Parents need to understand that their words have power. Whether we’re talking to our partners or our children, choosing our words carefully is important.
Does your spouse often get angry and use hurtful words? Their outbursts may be more abusive than you realize.
What is verbal or emotional abuse?
Verbal abuse occurs when one person negatively attacks another using their words or silence.
Verbal abuse isn’t always easy to recognize. It can take the form of passive-aggressive remarks to screaming matches. As such, many partners mistake verbal abuse for someone’s personality. However, if your partner’s behavior leaves you feeling depressed, hurt, or worthless, this is a sign of abuse.
While verbal abuse may not have any lasting physical effects, it can be just as hurtful. It’s important to take action if abuse is happening in your home.

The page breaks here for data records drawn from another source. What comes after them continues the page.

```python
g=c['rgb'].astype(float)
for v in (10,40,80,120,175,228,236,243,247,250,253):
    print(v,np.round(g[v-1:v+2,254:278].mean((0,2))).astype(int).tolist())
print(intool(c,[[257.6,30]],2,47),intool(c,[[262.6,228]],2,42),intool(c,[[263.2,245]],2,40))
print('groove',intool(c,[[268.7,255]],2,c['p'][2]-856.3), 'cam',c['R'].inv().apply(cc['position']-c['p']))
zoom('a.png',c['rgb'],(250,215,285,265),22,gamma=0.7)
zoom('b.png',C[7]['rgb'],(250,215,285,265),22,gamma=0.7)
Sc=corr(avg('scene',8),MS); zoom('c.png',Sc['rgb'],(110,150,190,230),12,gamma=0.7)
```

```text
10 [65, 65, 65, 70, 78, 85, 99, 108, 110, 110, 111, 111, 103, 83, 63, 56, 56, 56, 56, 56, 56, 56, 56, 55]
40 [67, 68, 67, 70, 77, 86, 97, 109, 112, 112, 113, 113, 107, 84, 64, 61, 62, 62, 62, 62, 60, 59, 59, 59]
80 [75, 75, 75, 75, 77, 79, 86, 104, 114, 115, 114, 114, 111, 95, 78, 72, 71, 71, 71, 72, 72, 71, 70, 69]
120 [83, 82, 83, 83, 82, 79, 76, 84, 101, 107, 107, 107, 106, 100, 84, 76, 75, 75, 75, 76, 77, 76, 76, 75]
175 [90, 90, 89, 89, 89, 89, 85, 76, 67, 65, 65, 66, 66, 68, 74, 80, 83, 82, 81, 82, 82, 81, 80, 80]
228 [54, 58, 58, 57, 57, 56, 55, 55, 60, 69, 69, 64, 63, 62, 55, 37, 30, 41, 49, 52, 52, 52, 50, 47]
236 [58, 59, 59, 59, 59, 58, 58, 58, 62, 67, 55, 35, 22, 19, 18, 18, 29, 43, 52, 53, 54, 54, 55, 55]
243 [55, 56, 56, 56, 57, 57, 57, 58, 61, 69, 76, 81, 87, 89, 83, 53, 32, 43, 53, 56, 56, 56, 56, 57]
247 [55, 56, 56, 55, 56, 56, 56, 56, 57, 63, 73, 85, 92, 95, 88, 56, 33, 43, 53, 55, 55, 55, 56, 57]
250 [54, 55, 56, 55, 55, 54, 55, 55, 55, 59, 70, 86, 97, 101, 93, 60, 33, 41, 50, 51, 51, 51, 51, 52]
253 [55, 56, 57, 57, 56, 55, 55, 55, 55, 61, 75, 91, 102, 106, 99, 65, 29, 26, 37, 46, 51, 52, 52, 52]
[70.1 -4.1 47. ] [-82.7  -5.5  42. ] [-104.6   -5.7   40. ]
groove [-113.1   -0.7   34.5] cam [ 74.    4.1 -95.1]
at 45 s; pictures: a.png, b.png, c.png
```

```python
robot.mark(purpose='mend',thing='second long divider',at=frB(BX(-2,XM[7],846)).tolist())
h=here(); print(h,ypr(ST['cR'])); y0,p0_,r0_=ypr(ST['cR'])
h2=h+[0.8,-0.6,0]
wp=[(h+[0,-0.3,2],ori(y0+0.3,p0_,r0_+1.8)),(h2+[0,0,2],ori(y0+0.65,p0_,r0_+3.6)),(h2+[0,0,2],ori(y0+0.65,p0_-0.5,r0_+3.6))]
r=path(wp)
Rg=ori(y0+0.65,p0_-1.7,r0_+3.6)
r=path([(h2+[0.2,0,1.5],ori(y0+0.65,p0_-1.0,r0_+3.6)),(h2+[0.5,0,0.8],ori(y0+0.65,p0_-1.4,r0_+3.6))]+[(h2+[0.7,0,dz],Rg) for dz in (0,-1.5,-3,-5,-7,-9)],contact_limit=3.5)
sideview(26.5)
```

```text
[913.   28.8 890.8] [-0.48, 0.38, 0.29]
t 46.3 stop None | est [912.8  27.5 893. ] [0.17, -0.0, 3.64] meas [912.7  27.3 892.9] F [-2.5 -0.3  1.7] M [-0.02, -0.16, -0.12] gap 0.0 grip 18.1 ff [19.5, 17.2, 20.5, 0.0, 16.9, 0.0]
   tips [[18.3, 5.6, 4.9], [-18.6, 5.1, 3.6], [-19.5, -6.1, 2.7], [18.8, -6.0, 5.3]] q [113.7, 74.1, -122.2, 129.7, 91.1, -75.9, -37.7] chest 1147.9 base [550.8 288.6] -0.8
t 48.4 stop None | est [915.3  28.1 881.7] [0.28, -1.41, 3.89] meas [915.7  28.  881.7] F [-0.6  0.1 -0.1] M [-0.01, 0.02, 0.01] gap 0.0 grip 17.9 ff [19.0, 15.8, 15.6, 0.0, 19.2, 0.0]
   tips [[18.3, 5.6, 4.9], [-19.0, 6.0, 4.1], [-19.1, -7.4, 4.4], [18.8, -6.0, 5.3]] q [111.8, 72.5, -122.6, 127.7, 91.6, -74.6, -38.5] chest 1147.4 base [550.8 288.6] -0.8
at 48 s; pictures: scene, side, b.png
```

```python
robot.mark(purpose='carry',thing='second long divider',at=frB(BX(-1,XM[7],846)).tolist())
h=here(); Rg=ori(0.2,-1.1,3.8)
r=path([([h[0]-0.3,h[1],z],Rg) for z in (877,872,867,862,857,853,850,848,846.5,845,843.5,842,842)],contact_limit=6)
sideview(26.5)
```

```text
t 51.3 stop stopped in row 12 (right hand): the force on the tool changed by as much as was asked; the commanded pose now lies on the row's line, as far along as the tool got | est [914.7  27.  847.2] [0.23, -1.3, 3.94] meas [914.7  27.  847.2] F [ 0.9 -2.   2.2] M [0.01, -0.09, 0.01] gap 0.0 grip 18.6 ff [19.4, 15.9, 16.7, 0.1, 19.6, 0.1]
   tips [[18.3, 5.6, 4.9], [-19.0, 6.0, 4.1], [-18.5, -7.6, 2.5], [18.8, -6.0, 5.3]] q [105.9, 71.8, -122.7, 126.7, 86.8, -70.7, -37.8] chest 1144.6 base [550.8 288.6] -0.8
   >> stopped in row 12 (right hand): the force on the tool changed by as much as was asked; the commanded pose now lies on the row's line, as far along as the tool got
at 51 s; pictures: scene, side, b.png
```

It’s not just you being verbally abused, even indirectly.
Verbal abuse can happen in any relationship but is especially damaging for children.
Verbal abuse isn’t always easy to recognize or combat. While it makes sense to try to reason with the abuser, this won’t work.
What’s the most effective way to end verbal abuse? Call out your abuser. Identifying their statements as abuse allows the abuser to recognize what they’re doing.
If your child experiences abuse as well, it’s important to take swift action. Hearing hurtful words from their parent can be incredibly painful. This type of verbal abuse can cause lasting emotional and mental damage to your child.
If you can leave, it’s important to do so. Waiting for an abuser to change their behavior puts you and your child in a dangerous situation. Leaving this environment as soon as possible will give you and your child the breathing room you need to create a safe space free of emotional abuse.
Can my child see their verbally abusive father?
Verbal abuse can often be the beginning of a cycle of lifelong abuse. If your baby’s father is already exhibiting these abusive behaviors, it isn’t wise to wait to see what happens.
Trying to parent with an abusive partner is child endangerment. While the abusive parent can and should seek help, it isn’t wise to reunite them with their children too soon.
In many cases of abuse, the abusive parent loses full custody of their child. Often, this parent won’t even be able to speak to them. If your baby’s father is willing to seek help for their verbal abuse, they may eventually receive supervised visitation.
Do what is best for you and your children in this situation. If seeing your ex again will trigger PTSD or other unwanted feelings, it may be best to avoid meeting.
What happens after verbal abuse?
Emotional abuse may not leave physical scars, but the emotional wounds are real. If you or your children experience emotional abuse, it’s time to heal. After you end the cycle of abuse and leave the abusive relationship, healing can begin.
Many victims of verbal abuse have a warped sense of self-worth and frequently suffer from anxiety. Other symptoms of abuse include PTSD, flashbacks, nightmares, helplessness, and similar feelings.
These types of experiences can stunt your child’s growth and make it difficult for you to move on. Understand that you deserve a chance to heal from your trauma.
How can I heal from verbal abuse?
By intentionally working through the damage of this verbal and emotional abuse, you’ll be able to heal. Start by acknowledging the past abuse and decide to put yourself and your family first. Working with a licensed therapist will help you reclaim your identity again as a mom and a woman.
Escaping verbal abuse is not only possible: it’s necessary. Make sure you and your child are safe by choosing to leave an emotionally abusive environment and partner for good.